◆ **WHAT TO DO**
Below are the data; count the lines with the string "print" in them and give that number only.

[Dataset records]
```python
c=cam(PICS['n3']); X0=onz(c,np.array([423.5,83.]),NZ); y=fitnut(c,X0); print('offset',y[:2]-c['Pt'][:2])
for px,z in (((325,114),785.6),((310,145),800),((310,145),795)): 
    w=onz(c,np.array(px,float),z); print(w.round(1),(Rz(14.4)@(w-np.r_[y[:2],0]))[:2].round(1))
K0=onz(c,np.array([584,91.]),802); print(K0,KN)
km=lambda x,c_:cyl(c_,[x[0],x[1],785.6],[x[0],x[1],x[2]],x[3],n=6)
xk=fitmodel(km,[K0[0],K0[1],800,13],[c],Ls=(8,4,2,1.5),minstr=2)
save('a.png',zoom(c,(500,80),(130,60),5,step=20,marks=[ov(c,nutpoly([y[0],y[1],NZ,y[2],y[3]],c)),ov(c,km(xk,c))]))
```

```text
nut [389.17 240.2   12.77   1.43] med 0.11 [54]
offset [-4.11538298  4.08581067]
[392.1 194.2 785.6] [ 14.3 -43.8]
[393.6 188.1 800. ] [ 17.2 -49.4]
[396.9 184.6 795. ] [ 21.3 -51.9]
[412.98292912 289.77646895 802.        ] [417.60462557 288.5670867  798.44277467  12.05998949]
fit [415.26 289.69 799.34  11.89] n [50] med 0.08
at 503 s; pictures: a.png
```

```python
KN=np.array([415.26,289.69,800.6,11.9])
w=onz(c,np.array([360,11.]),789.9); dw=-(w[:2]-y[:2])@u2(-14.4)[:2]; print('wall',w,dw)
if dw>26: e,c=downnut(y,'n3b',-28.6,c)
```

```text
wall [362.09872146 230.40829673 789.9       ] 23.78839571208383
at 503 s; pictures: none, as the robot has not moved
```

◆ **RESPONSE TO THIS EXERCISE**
4